Poche pratiche di promozione, nel panorama editoriale contemporaneo, sono tanto radicate come le presentazioni di libri. Librerie, centri culturali e festival letterari continuano a ospitarle, ma considerata la mole di testi pubblicata ogni anno (più di 85.000 solo nel 2023, secondo il rapporto di AIE), e mettendoci che, nella stragrande maggioranza dei casi, l’onere di organizzare l’evento spetta all’autore, in molti se lo chiedono: vale ancora la pena investire energie e risorse nelle presentazioni dei libri?

In quanti vanno alle presentazioni di libri?

Inutile raccontarsela, i numeri delle presentazioni, nella gran parte dei casi, non sono incoraggianti. Solitamente una presentazione in libreria attira un pubblico scarso, 10-15 persone al massimo, ma è più probabile che le cifre realistiche si aggirino intorno ai 3 o 4 partecipanti (tra cui spesso sono presenti amici, familiari e addetti ai lavori). Non di rado, inoltre, le presentazioni vanno semplicemente deserte, ma è complicato farsi un’idea dei numeri perché gli autori a cui succede, di solito, non lo raccontano.

Organizzazione: di chi se ne occupa?

Molto spesso un autore non ha un ufficio stampa o un reparto di marketing che lo supporta nell’organizzazione degli incontri, ed è costretto a fare tutto da sé. Cosa che comporta un discreto lavoro: si tratta di trovare la location, invitare un pubblico potenzalmente interessato, farsi promozione sui social o tramite altri canali, cercare occasioni, fiere o eventi a cui proporsi.

Se poi la presentazione comporta una trasferta, di rado un autore riceve rimborsi per gli spostamenti fatti (alcune case editrici pagano le trasferte, ma sono mosche bianche). In breve, per come funziona oggi la gran parte delle presentazioni, gli oneri organizzativi spettano soprattutto all’autore, che non viene rimborsato per questo lavoro.

Quanti libri si vendono alle presentazioni?

Purtroppo, a fronte di molto lavoro svolto, il ritorno in termini di vendite è generalmente deludente. Di rado, dopo una presentazione, le librerie registrano picchi significativi nelle vendite del volume presentato, ma in compenso i costi organizzativi rimangono gli stessi, a prescindere dall’affluenza. Al netto di qualche foto da condividere sui social, dunque, le soddisfazioni restano contenute, e il rapporto costi-benefici appare sbilanciato in negativo.  

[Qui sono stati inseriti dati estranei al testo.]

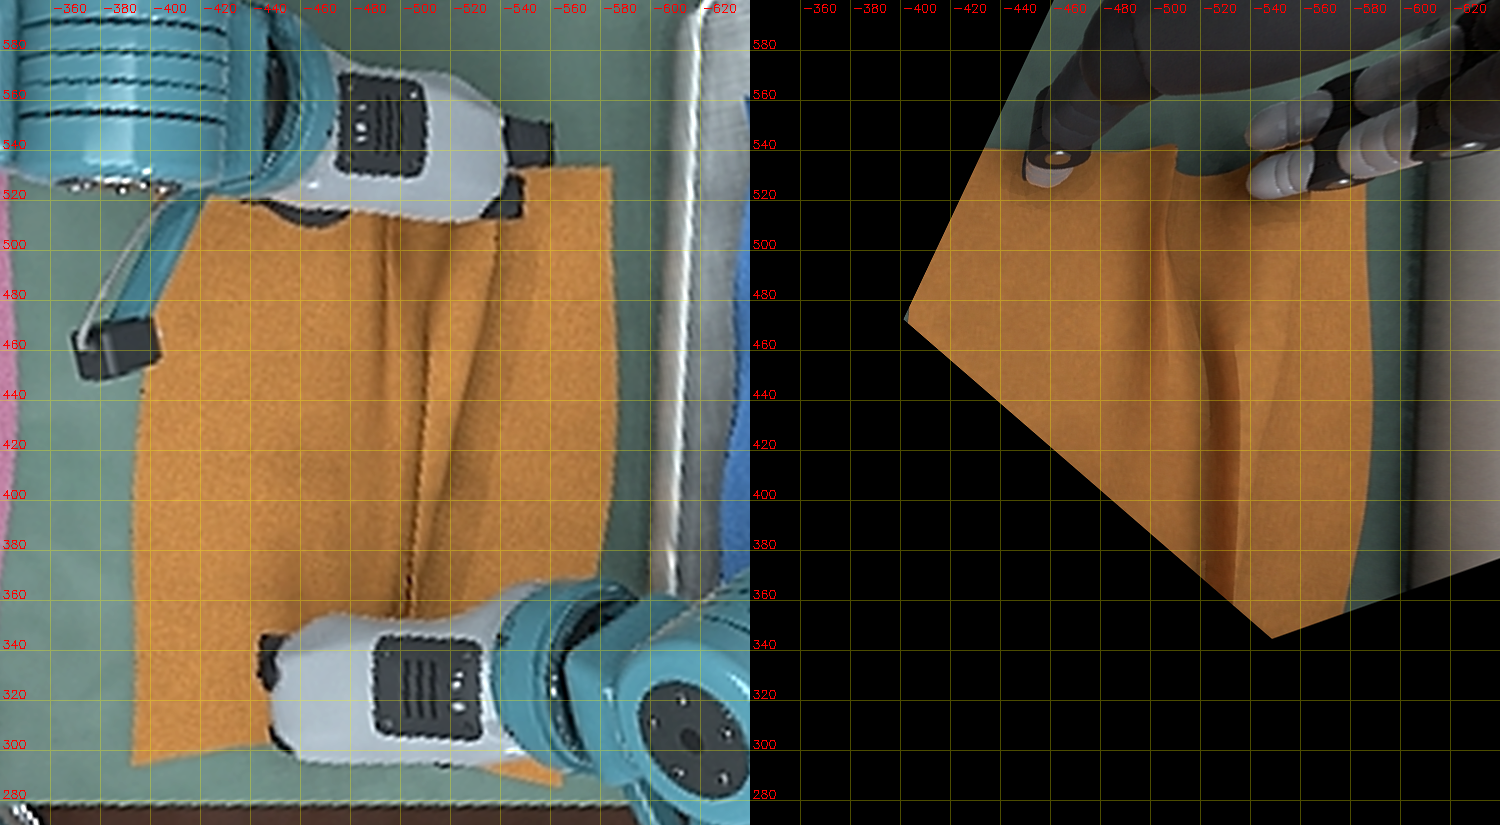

Ma allora, se le presentazioni attirano poco pubblico e costano tempo, fatica e soldi all’autore, spostando di pochissimo i numeri delle vendite… che senso ha farle?

Risposta (poco incoraggiante): nessuno.

Non con le modalità con cui di solito vengono fatte, almeno.

Perché le presentazioni falliscono?

Ci sono vari motivi per cui molte presentazioni vanno male:

  • Non fanno parte di una strategia. Le presentazioni di libri fatte a caso, senza una minima selezione della location e del pubblico, oppure non inserite in un contesto sensato, difficilmente funzionano.
    Spetterebbe alle case editrici collaborare con i propri autori per individuare librerie, festival e spazi culturali in cui organizzare eventi di promozione con uno scopo chiaro, che possano raggiungere un pubblico interessato, ma si sa come vanno le cose di solito.
    Senza il lavoro strategico, però, la percentuale di fallimento è altissima.

  • Sono noiose. Di solito gli autori parlano di sé, del loro percorso di vita, della trama del romanzo. Ma a meno che non si parli a un pubblico di nicchia (ad esempio se hai scritto un romanzo su un viaggio in Vespa e parli agli iscritti di un Vespa Club), è difficile che un partecipante occasionale senta risuonare in sé quelle parole e le trovi appassionanti.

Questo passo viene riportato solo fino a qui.